Since all these extended address modes require two opcodes to handle correctly, an interrupt occuring between the MMF/MMJ and the following instruction is handled by storing the MMF or MMJ vector into an internal stack. This stack can hold up to 256 entries so that several MMF and/or MMJ can be executed before the instruction that requires it is executed. For example:

MMF $0012
MMF $0013
LDA $A345
LDA $A345

Will load address $13345 first, then $12345 into the accumulator. The reason it does not load $12345 first is that the recurring MMF instruction will load the last values as the current memory bank pointer $13 (for the fetch), then after the first LDA, the previous memory bank pointer $12 is going to be taken from the internal stack and used by the second LDA.
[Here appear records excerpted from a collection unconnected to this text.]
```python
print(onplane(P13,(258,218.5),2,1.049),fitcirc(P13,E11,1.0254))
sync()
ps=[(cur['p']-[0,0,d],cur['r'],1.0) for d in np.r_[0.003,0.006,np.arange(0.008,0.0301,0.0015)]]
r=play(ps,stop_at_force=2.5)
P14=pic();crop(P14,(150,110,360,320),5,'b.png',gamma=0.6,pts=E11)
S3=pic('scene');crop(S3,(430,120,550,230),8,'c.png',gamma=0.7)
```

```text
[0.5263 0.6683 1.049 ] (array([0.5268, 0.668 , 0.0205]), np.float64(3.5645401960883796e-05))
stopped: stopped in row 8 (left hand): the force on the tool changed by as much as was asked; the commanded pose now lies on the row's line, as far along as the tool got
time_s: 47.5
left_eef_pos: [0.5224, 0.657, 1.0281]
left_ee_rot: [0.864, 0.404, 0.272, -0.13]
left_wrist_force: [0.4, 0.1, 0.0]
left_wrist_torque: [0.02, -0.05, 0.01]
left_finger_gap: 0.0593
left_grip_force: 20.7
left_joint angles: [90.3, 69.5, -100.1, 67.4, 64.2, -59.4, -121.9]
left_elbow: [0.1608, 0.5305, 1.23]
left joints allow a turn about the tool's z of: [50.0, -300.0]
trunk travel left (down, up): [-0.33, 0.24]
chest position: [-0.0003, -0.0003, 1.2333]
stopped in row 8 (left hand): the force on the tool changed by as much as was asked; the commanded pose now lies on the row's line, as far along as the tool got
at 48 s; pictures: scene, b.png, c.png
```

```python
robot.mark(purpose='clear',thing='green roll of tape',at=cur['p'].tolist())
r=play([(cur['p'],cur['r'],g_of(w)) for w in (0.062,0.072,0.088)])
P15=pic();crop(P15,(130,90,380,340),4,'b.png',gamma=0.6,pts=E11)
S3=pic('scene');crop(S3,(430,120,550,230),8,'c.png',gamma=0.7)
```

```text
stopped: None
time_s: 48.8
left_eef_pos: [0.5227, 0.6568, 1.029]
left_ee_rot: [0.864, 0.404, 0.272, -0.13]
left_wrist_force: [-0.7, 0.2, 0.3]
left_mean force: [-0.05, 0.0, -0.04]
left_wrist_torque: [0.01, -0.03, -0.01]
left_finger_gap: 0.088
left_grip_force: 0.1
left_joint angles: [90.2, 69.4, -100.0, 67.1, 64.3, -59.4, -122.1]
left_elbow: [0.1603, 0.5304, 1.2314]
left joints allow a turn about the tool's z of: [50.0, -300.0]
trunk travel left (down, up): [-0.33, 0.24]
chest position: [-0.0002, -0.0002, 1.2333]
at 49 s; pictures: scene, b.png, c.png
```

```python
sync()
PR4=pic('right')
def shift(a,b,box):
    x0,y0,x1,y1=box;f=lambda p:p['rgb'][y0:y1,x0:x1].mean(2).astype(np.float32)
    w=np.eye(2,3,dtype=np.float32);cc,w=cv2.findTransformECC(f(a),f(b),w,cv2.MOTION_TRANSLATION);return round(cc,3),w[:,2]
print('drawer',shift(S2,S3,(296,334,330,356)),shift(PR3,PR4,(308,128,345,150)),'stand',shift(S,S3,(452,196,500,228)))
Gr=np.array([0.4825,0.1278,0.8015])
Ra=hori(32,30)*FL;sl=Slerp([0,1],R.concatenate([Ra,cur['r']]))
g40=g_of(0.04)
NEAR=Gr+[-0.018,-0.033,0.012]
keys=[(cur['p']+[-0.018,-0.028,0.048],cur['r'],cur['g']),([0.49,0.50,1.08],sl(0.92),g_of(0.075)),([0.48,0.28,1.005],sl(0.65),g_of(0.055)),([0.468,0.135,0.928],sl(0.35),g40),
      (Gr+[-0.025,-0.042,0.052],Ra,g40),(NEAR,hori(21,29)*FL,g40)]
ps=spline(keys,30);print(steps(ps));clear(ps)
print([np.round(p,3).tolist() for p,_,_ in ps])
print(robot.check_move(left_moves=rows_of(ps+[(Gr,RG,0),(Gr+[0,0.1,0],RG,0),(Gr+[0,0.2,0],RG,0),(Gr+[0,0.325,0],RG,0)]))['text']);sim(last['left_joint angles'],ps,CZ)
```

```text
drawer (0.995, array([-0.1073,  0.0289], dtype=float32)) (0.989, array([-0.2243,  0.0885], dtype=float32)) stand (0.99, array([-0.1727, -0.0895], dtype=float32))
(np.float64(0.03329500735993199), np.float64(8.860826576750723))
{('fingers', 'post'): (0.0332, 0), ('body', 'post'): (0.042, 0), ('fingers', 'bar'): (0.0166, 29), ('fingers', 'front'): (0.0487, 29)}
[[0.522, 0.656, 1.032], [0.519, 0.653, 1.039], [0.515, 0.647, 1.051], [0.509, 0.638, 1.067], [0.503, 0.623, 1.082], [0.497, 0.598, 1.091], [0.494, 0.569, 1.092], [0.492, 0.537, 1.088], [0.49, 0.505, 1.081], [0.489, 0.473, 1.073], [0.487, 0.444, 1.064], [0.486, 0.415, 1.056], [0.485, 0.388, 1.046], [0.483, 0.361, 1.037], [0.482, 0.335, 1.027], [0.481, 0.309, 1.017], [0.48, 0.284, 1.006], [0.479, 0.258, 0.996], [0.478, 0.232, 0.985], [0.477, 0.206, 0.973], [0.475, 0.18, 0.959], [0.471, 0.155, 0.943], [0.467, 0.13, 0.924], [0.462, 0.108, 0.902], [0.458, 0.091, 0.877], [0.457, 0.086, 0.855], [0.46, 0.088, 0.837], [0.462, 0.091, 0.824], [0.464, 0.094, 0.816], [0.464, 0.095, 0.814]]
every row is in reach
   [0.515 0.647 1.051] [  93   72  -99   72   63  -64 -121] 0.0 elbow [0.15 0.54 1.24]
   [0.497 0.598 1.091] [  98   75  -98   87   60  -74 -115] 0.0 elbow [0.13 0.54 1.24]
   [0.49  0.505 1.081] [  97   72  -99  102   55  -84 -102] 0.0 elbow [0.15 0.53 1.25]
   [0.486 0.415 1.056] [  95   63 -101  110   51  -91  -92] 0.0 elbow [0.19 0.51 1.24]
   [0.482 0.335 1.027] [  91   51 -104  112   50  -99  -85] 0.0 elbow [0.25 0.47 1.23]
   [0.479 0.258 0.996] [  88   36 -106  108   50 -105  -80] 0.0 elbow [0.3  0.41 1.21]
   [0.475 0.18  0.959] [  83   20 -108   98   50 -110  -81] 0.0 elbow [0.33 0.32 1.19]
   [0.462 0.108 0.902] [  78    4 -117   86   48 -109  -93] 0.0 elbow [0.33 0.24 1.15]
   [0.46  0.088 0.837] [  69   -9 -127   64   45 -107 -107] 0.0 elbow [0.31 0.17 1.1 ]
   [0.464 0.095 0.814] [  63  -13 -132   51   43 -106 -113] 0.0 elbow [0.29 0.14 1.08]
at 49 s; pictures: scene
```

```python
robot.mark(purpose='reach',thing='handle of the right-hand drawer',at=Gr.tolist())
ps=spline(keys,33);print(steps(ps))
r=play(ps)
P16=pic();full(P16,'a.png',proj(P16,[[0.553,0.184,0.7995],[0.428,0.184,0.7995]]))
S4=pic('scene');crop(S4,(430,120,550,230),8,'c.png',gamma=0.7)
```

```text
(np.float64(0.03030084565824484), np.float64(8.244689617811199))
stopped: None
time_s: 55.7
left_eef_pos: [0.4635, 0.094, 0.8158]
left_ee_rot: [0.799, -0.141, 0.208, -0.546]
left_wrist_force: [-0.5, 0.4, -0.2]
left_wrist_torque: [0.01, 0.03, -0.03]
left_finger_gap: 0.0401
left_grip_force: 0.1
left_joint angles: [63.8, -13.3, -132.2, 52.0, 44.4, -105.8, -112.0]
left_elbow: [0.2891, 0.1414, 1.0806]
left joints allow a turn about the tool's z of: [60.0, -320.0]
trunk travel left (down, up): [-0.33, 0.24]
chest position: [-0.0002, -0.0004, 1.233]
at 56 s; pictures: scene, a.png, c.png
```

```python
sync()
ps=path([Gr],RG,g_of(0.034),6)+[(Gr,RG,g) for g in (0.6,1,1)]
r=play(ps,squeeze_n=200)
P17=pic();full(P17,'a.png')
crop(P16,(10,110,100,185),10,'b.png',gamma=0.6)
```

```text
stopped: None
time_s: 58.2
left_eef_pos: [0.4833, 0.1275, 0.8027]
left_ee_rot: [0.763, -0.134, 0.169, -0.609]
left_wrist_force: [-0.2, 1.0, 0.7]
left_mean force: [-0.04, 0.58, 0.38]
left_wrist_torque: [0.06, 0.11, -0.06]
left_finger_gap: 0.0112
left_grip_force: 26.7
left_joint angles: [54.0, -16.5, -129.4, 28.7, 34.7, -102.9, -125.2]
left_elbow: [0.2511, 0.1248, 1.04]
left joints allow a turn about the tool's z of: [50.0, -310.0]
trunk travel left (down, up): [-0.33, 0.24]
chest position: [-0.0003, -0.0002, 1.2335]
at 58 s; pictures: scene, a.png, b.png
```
For MMJ, the following is true:

MMJ $0012
MMJ $0013
JSR $A345
JSR $A345

The second jump vector $13 will be used by the first JSR, so that it jumps to address $13345. Then after return (through an RTS instruction), the second JSR will jump to $12345.

The MMS register lacks some control functions that will enable multiple fetches from/to the same memory bank. This will be implemented in the future. I am also looking into using opcode $44 to have an indirect MMF were high address is stored in ZP.

Known bugs:
- Currently one needs to put "JMP $A000" into memory location $B000. The reason for this is that the 6502 will increase the Program Counter from $AFFF into $B000 when that address is reached. For the same reason, any code that uses $xxxFFF must ensure that the instruction ends at $xxxFFF. This bug will be fixed in a future update so that no "JMP" is needed in $B000.
- Branching out of the current memory bank does not work. This will be fixed in the future, but requires an "internal" JMP that will not be visible on the software side. An extra 6 CPU cycles will result.

I am not going to publish the code yet since its part of a larger Verilog module. But I hope to eventually offer it as stand-alone and as a small CPLD with a memory chip to plug into a socket between a 6502 and its board. The code will then become public domain so that others may enjoy it as well. With all the large MPUs out there, 8-bit code still takes the least space and with more memory may become even more useful in the future.

Thankyou for a rather clear explanation. I must confess that I have not paid much attention to this topic until now. This seems to be well thought out, including about what happens when an interrupt hits during an MMx instruction. Have you tried writing any extensive code examples yet to see if any surprises (pleasant or unpleasant) pop up? It is good news that you plan to provide pre-programmed CPLDs for it, and make the Verilog code public domain.

_________________
http://WilsonMinesCo.com/ lots of 6502 resources
The "second front page" is http://wilsonminesco.com/links.html .
What's an additional VIA among friends, anyhow?

Thanks kakemoms. Is it always the A block or could one use any 4k block?